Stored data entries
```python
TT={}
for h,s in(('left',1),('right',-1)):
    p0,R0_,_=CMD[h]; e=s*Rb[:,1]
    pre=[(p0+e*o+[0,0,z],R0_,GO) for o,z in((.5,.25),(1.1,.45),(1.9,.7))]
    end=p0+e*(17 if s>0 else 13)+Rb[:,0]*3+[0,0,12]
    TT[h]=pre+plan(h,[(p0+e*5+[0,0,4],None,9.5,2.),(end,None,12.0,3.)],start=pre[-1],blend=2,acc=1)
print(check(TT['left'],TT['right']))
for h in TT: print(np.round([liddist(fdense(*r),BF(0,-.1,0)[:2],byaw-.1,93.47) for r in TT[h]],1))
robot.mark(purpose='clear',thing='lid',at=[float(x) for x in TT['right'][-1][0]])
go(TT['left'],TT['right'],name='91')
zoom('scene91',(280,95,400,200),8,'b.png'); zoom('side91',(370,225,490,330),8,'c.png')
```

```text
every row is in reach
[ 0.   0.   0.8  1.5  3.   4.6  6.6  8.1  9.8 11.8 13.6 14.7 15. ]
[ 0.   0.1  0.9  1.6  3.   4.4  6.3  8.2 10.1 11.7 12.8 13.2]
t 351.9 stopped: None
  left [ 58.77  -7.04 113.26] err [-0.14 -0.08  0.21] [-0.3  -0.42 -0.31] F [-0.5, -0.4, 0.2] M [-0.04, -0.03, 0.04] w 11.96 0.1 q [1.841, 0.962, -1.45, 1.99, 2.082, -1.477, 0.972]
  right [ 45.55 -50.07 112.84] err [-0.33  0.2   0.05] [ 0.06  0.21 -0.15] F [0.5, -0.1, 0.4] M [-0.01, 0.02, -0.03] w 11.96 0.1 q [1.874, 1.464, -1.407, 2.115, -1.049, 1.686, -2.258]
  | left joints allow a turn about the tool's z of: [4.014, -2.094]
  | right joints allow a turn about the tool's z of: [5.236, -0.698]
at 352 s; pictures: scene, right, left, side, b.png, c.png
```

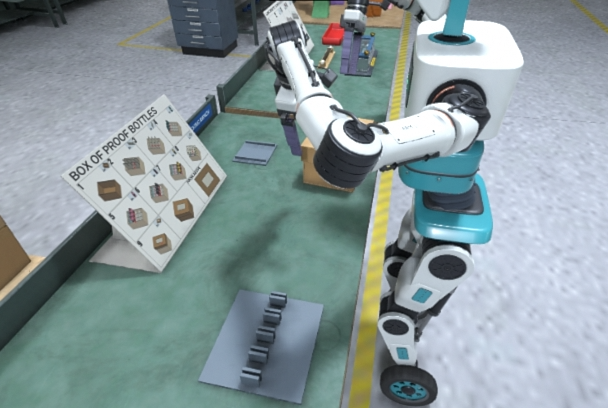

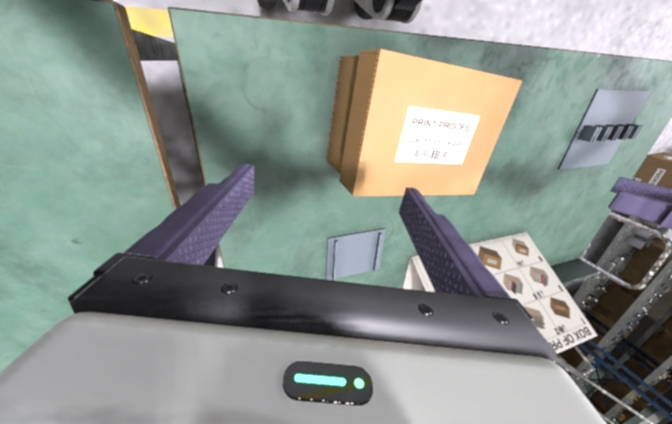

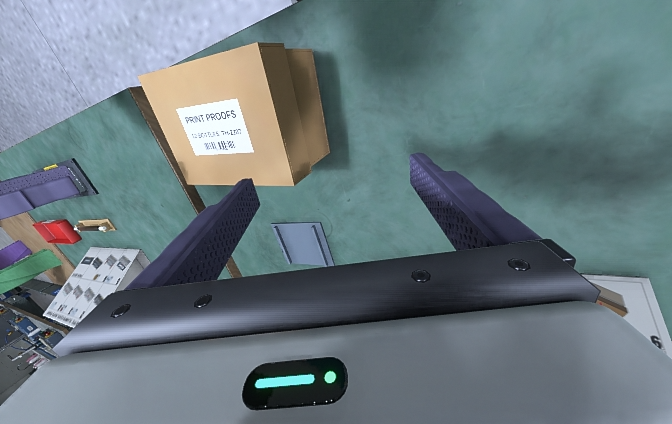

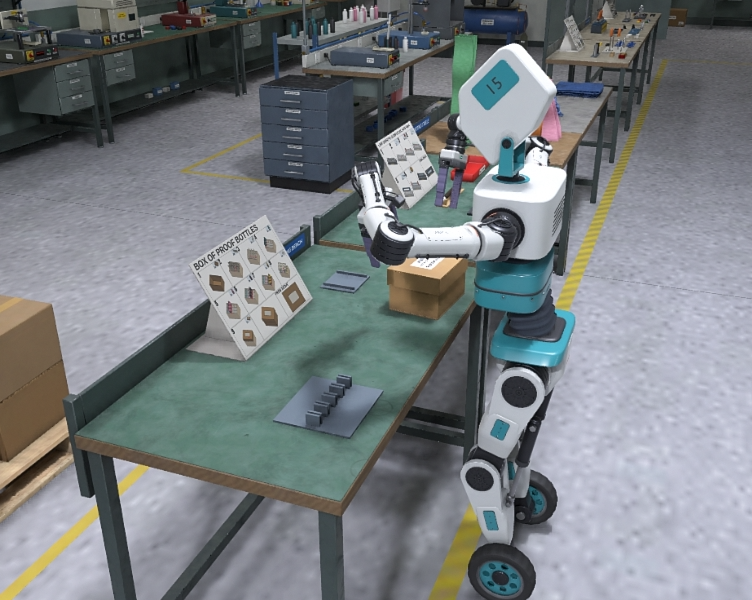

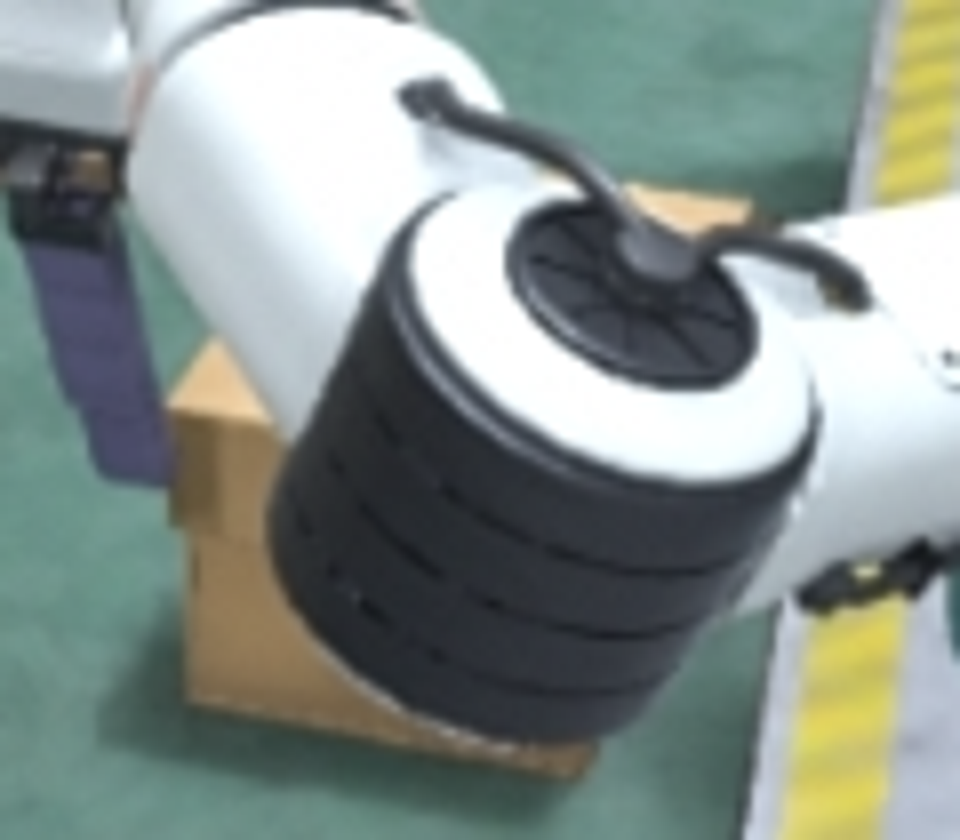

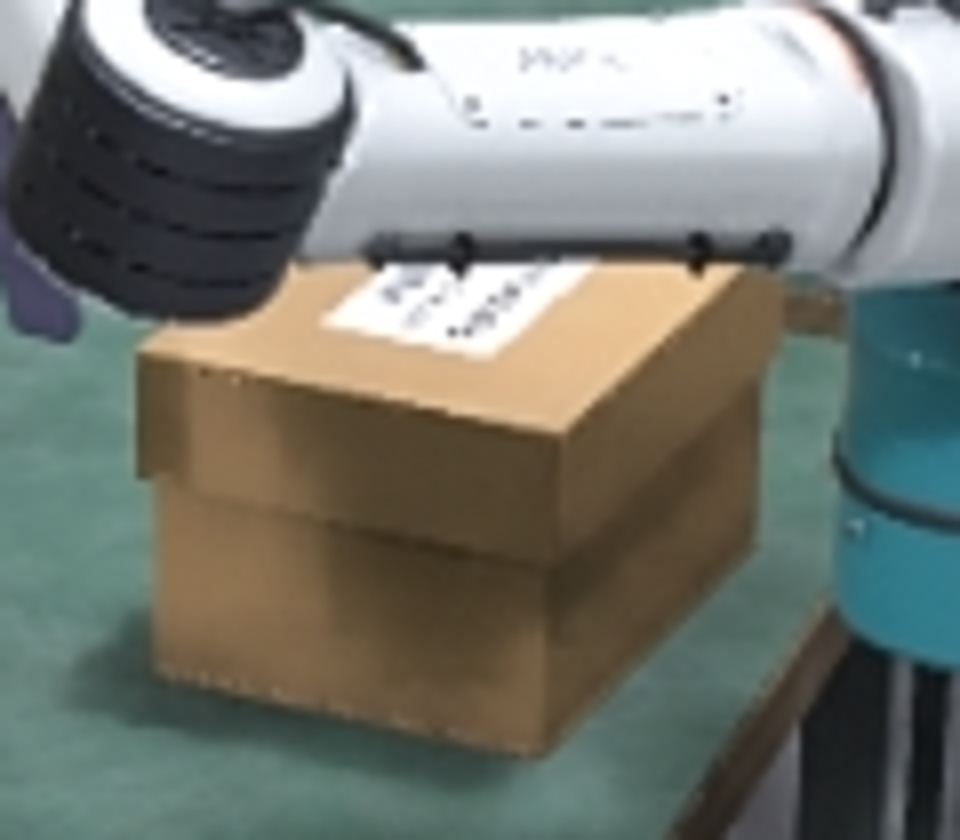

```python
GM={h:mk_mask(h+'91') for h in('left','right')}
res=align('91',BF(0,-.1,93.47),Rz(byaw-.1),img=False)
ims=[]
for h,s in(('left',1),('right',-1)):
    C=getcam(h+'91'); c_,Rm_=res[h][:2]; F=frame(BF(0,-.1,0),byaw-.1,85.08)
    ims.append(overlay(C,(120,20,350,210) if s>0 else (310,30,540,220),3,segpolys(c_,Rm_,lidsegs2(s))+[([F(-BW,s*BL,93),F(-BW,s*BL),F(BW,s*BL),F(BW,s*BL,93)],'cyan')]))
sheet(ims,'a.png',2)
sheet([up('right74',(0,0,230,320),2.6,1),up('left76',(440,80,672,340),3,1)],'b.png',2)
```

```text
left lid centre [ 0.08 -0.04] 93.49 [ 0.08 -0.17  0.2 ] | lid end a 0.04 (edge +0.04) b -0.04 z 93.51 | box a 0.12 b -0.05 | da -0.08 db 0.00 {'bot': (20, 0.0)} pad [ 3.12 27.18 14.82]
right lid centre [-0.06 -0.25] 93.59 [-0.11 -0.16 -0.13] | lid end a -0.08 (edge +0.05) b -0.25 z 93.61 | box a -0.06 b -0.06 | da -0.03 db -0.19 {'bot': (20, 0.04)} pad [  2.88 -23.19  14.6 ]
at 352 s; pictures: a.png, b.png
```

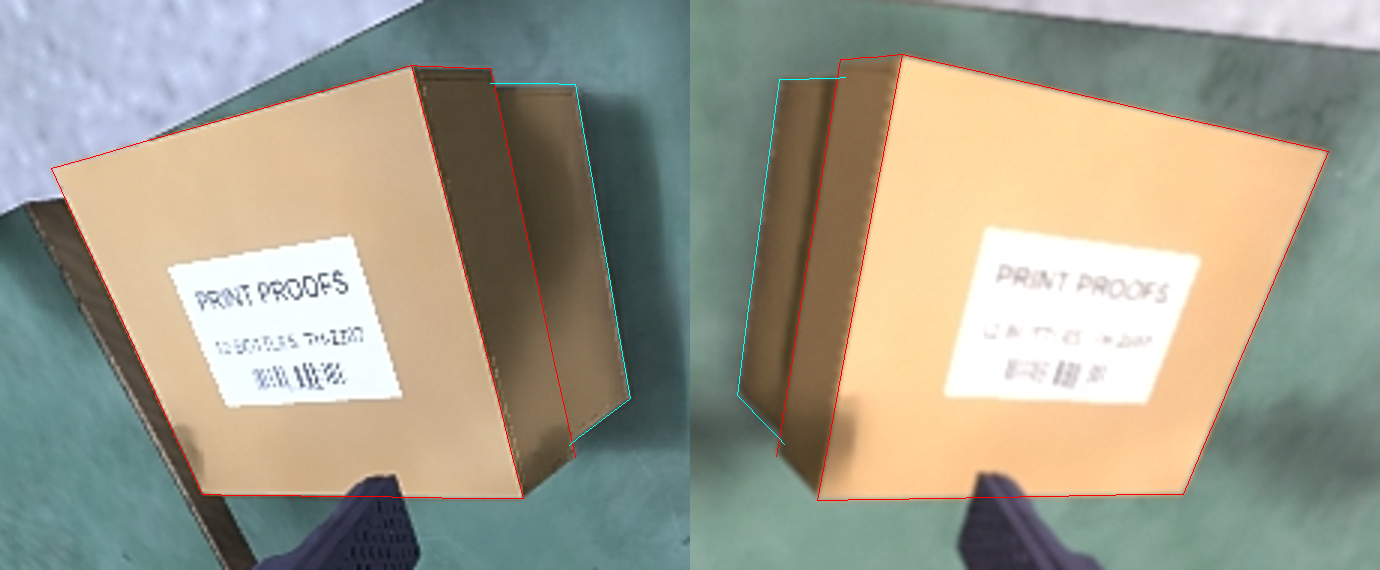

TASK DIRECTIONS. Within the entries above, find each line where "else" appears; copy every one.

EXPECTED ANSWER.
    end=p0+e*(17 if s>0 else 13)+Rb[:,0]*3+[0,0,12]
    ims.append(overlay(C,(120,20,350,210) if s>0 else (310,30,540,220),3,segpolys(c_,Rm_,lidsegs2(s))+[([F(-BW,s*BL,93),F(-BW,s*BL),F(BW,s*BL),F(BW,s*BL,93)],'cyan')]))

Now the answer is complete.